Ancak, ekonomik yatırımlar, maksimum zaman ve dikkat tahsisi, gerekli tavizler gerektiğinden, dijital olarak aracılık edilen ağların her zaman etkili olduğu kabul edilmemektedir. Bu, İngiliz antropolog Robin Dunbar tarafından tartışıldı: Bir kişinin çeyiz olarak sahip olduğu sosyal sermaye miktarı oldukça sabittir, ancak bir zaman yatırımı gerektirir. Dunbar, “Daha fazla insanla bağlantı kurarsanız, sabit miktardaki sermayenizi daha incelikli ve daha az kontrol edilebilir bir şekilde dağıtırsınız” diye yazdı. King bir başka ilgili yönü vurgular: bugün bile çoğu iş, yakın arkadaşlar veya aile aracılığıyla değil, tanıdıklar aracılığıyla bulunur. Sosyolog Mark Granovetter bunu 1973’te Newton’un profesyonellerini, Massachusetts’teki 90 bin kişiyi inceleyerek kuramlaştırdı: Granovetter, insanların yarısından fazlasının geniş ağlarıyla iş bulduğunu ve en yüksek profillerde dört kişiden üçüne bile ulaştığını buldu. . Ancak onlar arkadaş değil, tanıdıklardı. “Zayıf bağlar çalışması, sosyal medyanın nasıl çalıştığına dair geleneksel kavramlara meydan okuyan ilk çalışmaydı ve sonuçları zamanın testinden geçti. Bugün sosyal bağlantıların sağlık ve mutluluk üzerinde etkisi olduğunu biliyoruz: yalnızlık erken ölüm olasılığını dörtte bir oranında artırabilir. Ve bir paradoks var: Bu derin tecrit duygusu, her zamankinden daha fazla birbirimize bağlı olduğumuz bir zamanda ortaya çıkıyor ”diyor King.

Böylece açık ağlar ve zayıf bağlar kariyer müttefikleri haline gelir, ancak duygusal destek için kapalı bir ağ daha işlevsel olabilir.
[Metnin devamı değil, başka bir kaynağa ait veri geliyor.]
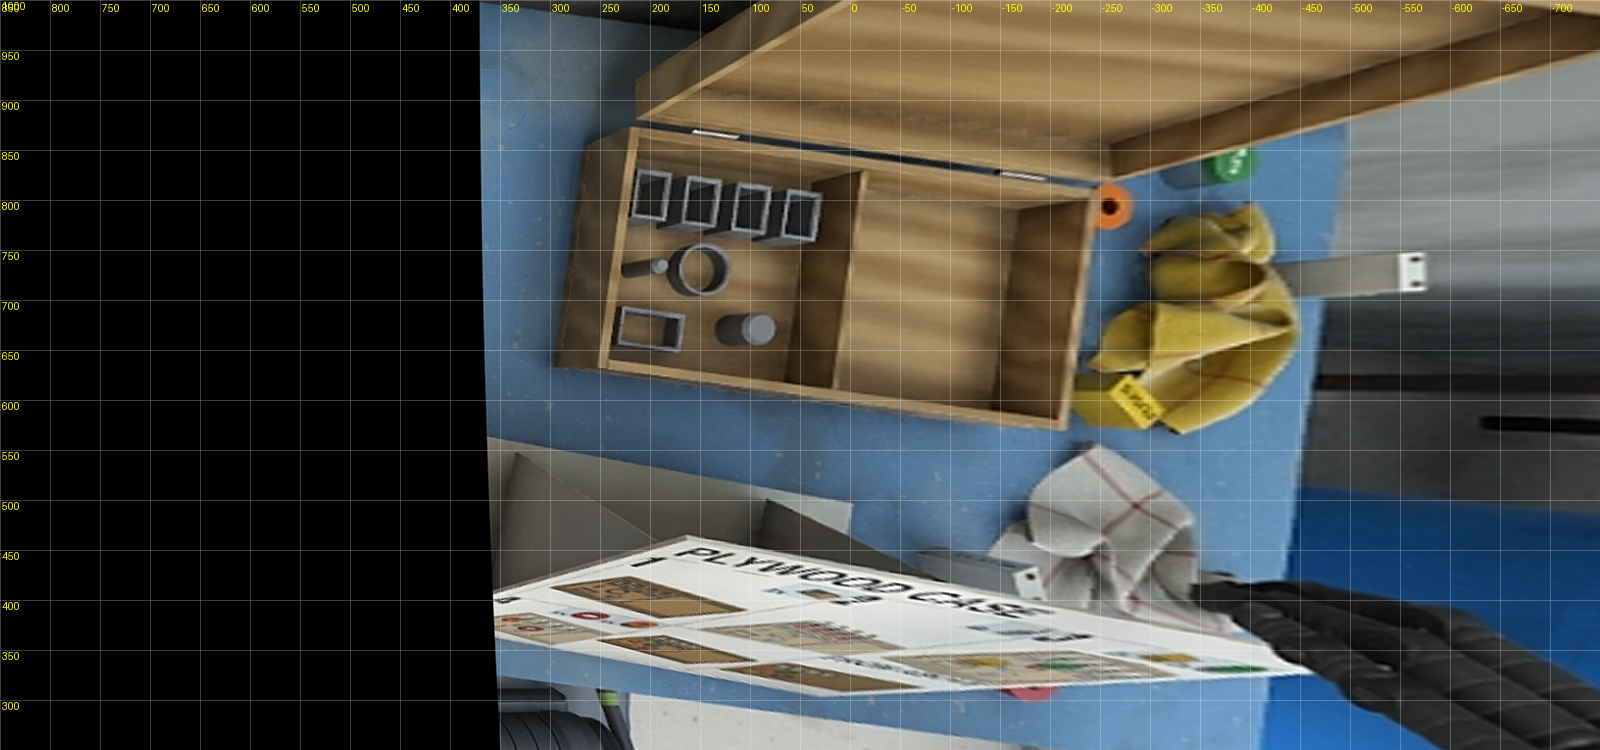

Pandemi ile zayıf bağlarımız %16 küçüldü. Dolayısıyla ağlarımız sürekli değişirken bazı sabitler var: Zor zamanlarda ihtiyaç duyduğumuz insanlar ve gelebilecek duygusal ödüller. O zaman daha iyi ya da daha kötü ağ yoktur: farklı zamanlar farklı ağlar gerektirir. Tıpkı duygusal, sosyal ve iş ihtiyaçları gibi zamanla değişir. Ağlar sürekli gelişiyor: şirketler için anahtar, onları durdurmaktır. Dinleyin: Mark Zuckerberg de bir süre önce söyledi. Ne de olsa ona inanmak (yine de) daha iyidir.